The ownership of a cell phone is becoming increasingly important in determining whether a user has a reasonable expectation of privacy in the contents and records.
Determining who actually owns and controls a phone can be confusing, and the answer can lead to very different results. This is illustrated by a recent Pennsylvania case, Commonwealth v. Benson.
The Benson case involves a robbery of a seventy-seven year old woman in her home in Pennsylvania. The defendant broke into her home. When she returned home, he grabbed her, her on a sofa, and demanded money. He attempted to lock her up and stole various items, including jewelry, a gift card, and cash.
The issue that caught my eye was the use, at trial, of cell phone call records. The phone in question was owned by the defendant's girlfriend. The defendant was, however, the primary user of the phone. The girlfriend gave come records to the police, and the police later obtained additional records from a search warrant issued to the cell phone provider.
This case is the mirror image of a recent Texas case I wrote about. The issue in the Texas case was whether people maintain a reasonable expectation of privacy when they allow someone else to use their phone. The issue in this case was whether the defendant had a reasonable expectation of privacy in the contents of a cell phone owner by another.
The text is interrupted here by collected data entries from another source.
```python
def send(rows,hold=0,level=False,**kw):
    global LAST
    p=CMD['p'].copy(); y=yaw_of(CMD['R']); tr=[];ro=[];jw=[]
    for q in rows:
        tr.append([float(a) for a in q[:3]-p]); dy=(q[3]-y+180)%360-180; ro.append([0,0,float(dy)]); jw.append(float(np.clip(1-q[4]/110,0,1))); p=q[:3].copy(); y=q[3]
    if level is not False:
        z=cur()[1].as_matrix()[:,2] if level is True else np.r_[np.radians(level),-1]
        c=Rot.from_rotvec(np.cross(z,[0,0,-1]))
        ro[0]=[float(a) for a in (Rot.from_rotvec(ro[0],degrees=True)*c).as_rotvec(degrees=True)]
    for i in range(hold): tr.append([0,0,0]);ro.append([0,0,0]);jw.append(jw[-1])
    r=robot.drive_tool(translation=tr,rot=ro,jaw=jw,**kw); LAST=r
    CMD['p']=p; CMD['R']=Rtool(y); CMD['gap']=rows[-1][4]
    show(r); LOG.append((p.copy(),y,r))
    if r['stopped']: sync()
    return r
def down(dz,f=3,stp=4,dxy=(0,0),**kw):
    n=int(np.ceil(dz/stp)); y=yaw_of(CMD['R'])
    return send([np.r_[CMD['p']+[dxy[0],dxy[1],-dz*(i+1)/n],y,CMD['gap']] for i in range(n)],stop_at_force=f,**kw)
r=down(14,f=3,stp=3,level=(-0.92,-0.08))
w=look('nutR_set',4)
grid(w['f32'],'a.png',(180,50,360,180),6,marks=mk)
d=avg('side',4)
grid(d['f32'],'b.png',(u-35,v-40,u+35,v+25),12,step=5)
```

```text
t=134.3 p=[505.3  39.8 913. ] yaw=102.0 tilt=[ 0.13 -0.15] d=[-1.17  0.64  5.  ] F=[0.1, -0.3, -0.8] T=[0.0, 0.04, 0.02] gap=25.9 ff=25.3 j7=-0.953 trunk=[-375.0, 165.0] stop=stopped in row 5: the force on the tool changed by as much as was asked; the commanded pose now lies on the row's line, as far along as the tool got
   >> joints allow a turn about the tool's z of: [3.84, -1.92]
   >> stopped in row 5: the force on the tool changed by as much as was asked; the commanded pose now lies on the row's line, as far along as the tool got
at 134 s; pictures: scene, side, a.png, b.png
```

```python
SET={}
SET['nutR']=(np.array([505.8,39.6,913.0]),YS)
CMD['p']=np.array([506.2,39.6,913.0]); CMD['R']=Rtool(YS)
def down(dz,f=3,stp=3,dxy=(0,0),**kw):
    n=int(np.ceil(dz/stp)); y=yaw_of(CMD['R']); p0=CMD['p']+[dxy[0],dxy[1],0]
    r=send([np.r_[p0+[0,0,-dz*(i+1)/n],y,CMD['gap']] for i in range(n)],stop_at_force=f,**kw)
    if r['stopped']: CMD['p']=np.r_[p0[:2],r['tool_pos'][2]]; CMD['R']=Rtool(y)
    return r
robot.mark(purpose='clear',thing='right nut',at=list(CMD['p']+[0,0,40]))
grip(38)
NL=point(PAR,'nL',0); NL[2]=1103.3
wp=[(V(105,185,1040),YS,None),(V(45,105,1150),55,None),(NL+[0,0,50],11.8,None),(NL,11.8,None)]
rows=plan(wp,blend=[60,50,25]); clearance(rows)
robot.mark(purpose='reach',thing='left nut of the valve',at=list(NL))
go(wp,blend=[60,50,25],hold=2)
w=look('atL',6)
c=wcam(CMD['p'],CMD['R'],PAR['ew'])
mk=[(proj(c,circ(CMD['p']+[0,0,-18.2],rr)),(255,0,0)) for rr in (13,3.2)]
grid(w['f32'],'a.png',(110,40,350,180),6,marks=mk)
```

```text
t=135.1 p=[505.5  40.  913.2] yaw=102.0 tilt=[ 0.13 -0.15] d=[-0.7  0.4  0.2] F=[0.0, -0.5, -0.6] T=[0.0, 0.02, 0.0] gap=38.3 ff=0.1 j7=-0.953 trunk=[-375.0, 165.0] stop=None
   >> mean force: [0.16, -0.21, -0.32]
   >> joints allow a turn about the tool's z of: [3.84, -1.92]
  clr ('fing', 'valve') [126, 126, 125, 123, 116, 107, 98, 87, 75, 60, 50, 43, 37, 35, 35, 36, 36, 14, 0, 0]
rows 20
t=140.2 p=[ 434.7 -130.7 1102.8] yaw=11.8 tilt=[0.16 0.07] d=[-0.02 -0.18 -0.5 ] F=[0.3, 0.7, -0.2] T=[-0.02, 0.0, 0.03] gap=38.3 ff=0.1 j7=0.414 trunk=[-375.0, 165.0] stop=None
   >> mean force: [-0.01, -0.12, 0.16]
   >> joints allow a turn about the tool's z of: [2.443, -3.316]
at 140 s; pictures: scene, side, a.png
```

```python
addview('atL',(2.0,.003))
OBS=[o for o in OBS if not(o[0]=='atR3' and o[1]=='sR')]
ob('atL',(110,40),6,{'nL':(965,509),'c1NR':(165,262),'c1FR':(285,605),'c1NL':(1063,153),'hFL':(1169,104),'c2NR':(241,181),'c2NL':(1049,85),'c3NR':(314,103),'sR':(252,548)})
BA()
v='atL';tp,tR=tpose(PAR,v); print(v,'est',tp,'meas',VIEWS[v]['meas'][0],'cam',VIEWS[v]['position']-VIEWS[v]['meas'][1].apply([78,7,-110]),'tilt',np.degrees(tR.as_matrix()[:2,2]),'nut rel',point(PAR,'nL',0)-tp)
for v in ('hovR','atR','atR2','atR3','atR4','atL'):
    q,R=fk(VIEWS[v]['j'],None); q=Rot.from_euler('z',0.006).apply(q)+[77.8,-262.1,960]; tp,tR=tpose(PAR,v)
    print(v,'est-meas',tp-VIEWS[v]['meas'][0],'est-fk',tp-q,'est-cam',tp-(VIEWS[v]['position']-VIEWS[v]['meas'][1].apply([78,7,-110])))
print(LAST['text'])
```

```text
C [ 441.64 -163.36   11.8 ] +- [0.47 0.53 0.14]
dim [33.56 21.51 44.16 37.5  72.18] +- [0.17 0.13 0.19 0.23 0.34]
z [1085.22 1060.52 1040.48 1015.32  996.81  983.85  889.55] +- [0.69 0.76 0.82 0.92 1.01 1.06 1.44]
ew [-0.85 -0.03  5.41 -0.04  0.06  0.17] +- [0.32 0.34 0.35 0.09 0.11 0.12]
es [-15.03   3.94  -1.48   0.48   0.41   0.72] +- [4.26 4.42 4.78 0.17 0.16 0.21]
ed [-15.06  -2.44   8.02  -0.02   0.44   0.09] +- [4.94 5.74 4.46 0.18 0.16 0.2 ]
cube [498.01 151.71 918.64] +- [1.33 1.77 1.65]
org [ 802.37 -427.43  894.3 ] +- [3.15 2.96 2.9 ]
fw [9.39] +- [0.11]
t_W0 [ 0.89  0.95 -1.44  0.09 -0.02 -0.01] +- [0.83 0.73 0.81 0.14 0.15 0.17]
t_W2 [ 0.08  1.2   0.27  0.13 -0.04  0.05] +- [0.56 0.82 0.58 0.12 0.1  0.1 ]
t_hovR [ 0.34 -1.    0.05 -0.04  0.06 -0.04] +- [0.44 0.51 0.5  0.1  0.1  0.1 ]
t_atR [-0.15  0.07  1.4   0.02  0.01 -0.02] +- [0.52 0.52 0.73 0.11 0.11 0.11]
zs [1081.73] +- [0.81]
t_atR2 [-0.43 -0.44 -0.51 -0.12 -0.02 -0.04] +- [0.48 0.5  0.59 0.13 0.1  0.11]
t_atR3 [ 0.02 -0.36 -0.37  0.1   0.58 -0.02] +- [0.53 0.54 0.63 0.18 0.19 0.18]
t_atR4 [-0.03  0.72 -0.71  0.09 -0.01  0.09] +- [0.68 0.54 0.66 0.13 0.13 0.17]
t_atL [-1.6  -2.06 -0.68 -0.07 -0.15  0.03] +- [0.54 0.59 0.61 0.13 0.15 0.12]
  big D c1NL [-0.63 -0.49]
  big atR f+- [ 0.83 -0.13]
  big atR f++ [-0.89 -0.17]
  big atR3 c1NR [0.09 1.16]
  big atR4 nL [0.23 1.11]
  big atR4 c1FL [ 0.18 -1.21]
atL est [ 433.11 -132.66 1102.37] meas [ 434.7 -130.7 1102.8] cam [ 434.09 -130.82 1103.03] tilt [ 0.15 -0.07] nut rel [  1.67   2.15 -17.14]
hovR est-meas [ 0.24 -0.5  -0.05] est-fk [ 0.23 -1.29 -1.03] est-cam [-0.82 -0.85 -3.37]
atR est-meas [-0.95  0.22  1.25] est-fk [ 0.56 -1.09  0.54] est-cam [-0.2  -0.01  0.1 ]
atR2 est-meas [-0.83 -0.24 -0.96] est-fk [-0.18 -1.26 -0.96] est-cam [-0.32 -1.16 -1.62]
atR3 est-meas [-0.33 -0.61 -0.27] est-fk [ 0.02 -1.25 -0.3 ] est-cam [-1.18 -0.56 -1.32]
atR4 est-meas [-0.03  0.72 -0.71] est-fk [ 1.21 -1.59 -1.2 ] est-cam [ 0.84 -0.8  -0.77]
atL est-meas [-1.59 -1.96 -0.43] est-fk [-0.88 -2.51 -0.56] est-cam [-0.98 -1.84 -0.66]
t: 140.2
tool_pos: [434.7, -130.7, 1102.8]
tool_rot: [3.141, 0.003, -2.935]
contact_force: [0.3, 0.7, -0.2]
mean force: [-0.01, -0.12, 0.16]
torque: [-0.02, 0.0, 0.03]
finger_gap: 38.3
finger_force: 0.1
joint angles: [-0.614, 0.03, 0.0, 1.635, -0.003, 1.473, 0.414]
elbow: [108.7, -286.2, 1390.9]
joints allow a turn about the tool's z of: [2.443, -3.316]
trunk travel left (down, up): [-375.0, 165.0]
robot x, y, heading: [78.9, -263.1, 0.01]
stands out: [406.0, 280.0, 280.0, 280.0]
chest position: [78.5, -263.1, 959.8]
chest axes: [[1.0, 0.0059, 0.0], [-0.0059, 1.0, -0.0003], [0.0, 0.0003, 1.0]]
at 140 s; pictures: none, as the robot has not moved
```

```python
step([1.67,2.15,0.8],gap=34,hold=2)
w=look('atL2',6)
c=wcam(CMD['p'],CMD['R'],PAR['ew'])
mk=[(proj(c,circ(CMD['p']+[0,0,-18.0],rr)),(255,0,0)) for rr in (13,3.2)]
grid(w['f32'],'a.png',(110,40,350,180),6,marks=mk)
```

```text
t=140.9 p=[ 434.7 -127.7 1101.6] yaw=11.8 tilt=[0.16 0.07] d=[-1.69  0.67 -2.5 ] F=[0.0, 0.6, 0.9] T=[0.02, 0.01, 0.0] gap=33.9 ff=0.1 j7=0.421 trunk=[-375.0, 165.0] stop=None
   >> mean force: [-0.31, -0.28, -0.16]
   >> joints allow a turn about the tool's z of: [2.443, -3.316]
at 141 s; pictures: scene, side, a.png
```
The Fourth Amendment analysis begins with a 1979 Supreme Court case, Maryland v. Smith. In that case, the court held that the police do not need a warrant to obtain telephone numbers from a phone company because, like bank records and other business records, they are provided voluntarily to a third party (i.e. the phone company).
A Pennsylvania twist to this case is that the Pennsylvania Supreme Court does not follow Smith in interpreting the Pennsylvania constitution, and requires that the police obtain a warrant for phone records. So under Pennsylvania law, a person has a reasonable expectation of privacy in his own cellular telephone records. But, does a person have a reasonable expectation of privacy in the telephone records when somebody else owns the phone? The answer, according to the Benson court, is no. The court said:
while [the defendant] had use of the telephone, the bills in question were not his telephone bills. The telephone in question was [his girlfriend's] and she is the one who received and had the obligation to pay the telephone bills containing the records of telephone numbers dialed. [The defendant] had no legal right to request or control access to the information from the telephone company because he was not the owner of the telephone. He had no legitimate expectation of privacy in them.
My take is that the answer is not as simple as the Pennsylvania court suggests. Many people use phones on shared family plans. It is hard to imagine that person has no reasonable expectation of privacy in cell phone records if the spouse is the main account holder and pays the bills.